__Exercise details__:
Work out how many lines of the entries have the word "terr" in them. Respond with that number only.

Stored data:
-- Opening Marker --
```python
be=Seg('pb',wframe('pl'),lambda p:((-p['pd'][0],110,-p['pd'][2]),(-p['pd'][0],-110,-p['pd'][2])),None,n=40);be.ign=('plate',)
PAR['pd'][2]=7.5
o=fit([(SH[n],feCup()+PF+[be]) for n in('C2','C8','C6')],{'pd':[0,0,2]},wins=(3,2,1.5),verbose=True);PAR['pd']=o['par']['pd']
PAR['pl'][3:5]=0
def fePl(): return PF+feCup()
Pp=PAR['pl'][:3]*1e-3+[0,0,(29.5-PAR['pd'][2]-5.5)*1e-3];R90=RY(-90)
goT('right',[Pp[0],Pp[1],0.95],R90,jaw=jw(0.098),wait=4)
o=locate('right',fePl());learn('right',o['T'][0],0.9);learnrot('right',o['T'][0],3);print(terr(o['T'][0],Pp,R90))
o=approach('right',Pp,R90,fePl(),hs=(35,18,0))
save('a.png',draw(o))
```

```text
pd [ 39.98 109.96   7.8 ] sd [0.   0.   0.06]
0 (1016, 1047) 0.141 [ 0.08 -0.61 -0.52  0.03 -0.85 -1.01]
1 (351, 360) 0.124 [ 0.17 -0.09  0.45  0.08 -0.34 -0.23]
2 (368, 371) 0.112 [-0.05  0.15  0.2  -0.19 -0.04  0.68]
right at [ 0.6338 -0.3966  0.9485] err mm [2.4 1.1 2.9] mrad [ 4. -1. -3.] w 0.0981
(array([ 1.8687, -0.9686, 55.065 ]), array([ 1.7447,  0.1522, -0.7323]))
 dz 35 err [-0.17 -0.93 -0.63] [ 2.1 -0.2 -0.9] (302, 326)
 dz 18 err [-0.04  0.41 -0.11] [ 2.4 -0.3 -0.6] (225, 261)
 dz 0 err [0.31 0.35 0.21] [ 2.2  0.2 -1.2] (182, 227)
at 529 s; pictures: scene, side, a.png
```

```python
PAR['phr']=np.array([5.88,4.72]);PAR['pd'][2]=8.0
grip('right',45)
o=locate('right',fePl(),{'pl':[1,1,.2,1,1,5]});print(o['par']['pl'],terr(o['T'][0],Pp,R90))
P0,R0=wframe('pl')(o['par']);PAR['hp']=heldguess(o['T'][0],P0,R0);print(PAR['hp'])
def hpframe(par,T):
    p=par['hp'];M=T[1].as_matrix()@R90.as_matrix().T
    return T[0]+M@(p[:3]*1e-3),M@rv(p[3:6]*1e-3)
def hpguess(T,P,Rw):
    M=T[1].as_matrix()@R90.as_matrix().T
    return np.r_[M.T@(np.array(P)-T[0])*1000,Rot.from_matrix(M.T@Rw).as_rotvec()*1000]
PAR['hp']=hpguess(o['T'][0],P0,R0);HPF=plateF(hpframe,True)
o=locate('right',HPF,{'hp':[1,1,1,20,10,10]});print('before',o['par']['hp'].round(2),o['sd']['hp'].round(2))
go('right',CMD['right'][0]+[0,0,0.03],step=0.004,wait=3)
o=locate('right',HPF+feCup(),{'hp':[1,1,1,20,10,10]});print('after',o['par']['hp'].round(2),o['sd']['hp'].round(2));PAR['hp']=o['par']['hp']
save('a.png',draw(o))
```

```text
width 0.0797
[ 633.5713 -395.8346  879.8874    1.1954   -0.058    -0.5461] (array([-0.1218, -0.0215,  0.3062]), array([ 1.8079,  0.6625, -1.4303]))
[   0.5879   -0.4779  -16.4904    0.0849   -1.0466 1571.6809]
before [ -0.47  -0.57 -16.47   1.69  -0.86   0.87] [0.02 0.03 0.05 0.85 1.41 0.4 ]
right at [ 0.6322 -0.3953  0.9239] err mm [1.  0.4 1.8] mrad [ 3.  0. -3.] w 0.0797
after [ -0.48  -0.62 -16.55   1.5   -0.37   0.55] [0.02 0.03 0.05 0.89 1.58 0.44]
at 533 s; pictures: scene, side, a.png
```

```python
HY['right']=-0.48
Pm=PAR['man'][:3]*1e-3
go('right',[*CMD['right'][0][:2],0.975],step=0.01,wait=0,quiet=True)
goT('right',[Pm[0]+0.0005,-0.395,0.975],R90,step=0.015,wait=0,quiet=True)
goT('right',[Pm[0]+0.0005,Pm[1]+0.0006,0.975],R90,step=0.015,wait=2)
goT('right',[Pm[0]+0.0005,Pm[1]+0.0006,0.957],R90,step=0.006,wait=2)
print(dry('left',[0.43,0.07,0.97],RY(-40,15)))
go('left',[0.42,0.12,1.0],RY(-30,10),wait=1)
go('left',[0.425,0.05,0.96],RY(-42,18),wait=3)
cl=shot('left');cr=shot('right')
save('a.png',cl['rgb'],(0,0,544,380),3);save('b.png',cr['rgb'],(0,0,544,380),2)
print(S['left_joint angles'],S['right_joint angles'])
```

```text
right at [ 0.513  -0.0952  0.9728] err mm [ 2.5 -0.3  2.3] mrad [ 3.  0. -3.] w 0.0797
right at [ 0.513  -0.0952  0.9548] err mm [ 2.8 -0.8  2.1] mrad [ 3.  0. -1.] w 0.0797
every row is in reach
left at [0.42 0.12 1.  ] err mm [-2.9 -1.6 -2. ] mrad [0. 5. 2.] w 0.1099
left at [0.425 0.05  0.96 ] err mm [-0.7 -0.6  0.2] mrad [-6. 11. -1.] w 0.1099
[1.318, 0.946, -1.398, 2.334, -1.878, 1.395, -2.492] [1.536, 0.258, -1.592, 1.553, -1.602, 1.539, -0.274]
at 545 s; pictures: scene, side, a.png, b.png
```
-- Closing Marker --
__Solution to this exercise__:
2